Investeringsarbitrage Mauritiaanse aandeelhouders Devas - India
3.4
Op 3 juli 2012 hebben drie aandeelhouders van Devas die zijn gevestigd op Mauritius een arbitrage tegen India aanhangig gemaakt op grond van het bilaterale investeringsverdrag van 4 september 1998 tussen Mauritius en India.
3.41
De plaats van deze arbitrage was Den Haag.
3.42
Bij arbitraal deelvonnis van 25 juli 2016 is geoordeeld dat India het investeringsverdrag heeft geschonden toen India de Devas-overeenkomst beëindigde en dat India heeft nagelaten aan de aandeelhouders een billijke vergoeding te betalen voor de onteigening van hun investeringen in India.
3.43
Bij arbitraal eindvonnis van 13 oktober 2020 is India veroordeeld tot betaling van schadevergoeding aan deze aandeelhouders.
3.44
India heeft in Nederland vorderingen tot vernietiging van het deelvonnis en het eindvonnis ingesteld.
3.45
De vordering tot vernietiging van het arbitraal deelvonnis is door de rechtbank Den Haag bij vonnis van 14 november 2018 afgewezen. Dit vonnis is door het gerechtshof Den Haag op 16 februari 2021 bekrachtigd. Het hiertegen ingestelde beroep in cassatie is door de Hoge Raad op 3 februari 2023 verworpen, met toepassing van artikel 81 lid 1 RO.
3.46
De vordering tot vernietiging van het arbitraal eindvonnis is door de rechtbank Den Haag bij vonnis van 25 oktober 2023 afgewezen.

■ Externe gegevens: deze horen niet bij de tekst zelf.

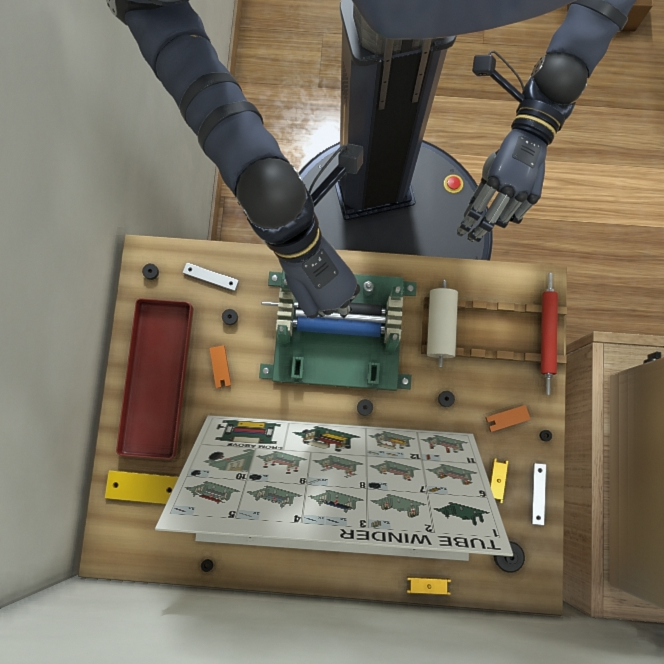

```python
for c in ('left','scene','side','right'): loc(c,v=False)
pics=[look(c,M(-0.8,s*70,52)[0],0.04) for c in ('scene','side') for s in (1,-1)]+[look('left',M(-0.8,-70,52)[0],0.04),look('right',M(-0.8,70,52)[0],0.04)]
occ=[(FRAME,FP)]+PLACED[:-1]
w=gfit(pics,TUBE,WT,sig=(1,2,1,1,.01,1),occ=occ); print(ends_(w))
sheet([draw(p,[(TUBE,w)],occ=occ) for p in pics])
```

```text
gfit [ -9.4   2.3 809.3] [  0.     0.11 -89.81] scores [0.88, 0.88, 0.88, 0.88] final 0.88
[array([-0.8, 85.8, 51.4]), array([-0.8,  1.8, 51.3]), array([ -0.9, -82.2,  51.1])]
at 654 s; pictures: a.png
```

4.Procedure bij de rechtbank

4.1
Bij verzoekschrift, ingekomen op 18 oktober 2021, heeft DMAI de voorzieningenrechter in de rechtbank Den Haag verzocht (voor zover in hoger beroep nog van belang) om haar, zoveel mogelijk uitvoerbaar bij voorraad, verlof te verlenen tot tenuitvoerlegging van het ICC-vonnis tegen Antrix, primair op grond van artikel 1075 (oud) Rv juncto artikelen III en IV van het Verdrag van New York, en subsidiair op grond van artikel 1076 (oud) Rv. Ter onderbouwing heeft DMAI aangevoerd dat zij op grond van de CSA bevoegd is de rechten van Devas onder het ICC-vonnis uit te oefenen en verlof nodig heeft om dat vonnis in Nederland jegens Antrix ten uitvoer te kunnen leggen.
4.2
De voorzieningenrechter heeft DMAI niet-ontvankelijk verklaard op grond van het volgende. Het liquidatie-vonnis van de Supreme Court of India en de rechtsgevolgen daarvan kunnen in Nederland worden erkend. Dat betekent dat de Nederlandse rechter ervan moet uitgaan dat de benoemde vereffenaar exclusief bevoegd is om op te treden namens Devas. Op grond van de CSA is DMAI gehouden om de instructies van Devas op te volgen. De vereffenaar, die exclusief bevoegd was om namens Devas op te treden, heeft de instructie gegeven dat DMAI haar activiteiten onder de CSA staakt. Dat brengt mee dat DMAI niet langer bevoegd is om op grond van de CSA op te treden.

5.Verzoek in hoger beroep

5.1
DMAI is in hoger beroep gekomen (het principaal hoger beroep). Volgens DMAI kan de liquidatie-uitspraak van de Supreme Court of India niet worden erkend in Nederland, met als gevolg dat ook de bevoegdheid van de vereffenaar niet kan worden erkend. Zijn instructie aan DMAI om haar activiteiten onder de CSA te staken, heeft hier dus geen effect. Volgens DMAI is zij wel ontvankelijk in haar verzoek. Zij voert verder aan dat de vernietiging van het ICC-vonnis door de Indiase rechter niet kan worden erkend in Nederland. DMAI verzoekt dat het hof de beschikking van de rechtbank vernietigt en haar alsnog verlof verleent tot tenuitvoerlegging van het ICC-vonnis.
5.2
Ook Antrix heeft hoger beroep ingesteld (het incidenteel hoger beroep). In de eerste plaats maakt zij bezwaar tegen het oordeel van de voorzieningenrechter dat is voldaan aan de formele vereisten die artikel 1075 Rv (oud) juncto artikel IV van het Verdrag van New York stellen aan de stukken die bij het verzoekschrift hadden moeten worden overgelegd. In de tweede plaats is zij het er niet mee eens dat DMAI procesrechtelijk bevoegd is geacht om tenuitvoerlegging van het ICC-vonnis te verzoeken. Volgens Antrix is dit niet juist omdat (i) DMAI zelf geen partij was in de arbitrageprocedure en (ii) de CSA ook niet de bevoegdheid geeft aan DMAI om als ‘lasthebber’ van Devas op eigen naam tenuitvoerlegging te verzoeken. In de derde plaats meent Antrix dat de voorzieningenrechter ten onrechte geen consequenties heeft verbonden aan de schending van de waarheidsplicht (artikel 21 Rv) door DMAI.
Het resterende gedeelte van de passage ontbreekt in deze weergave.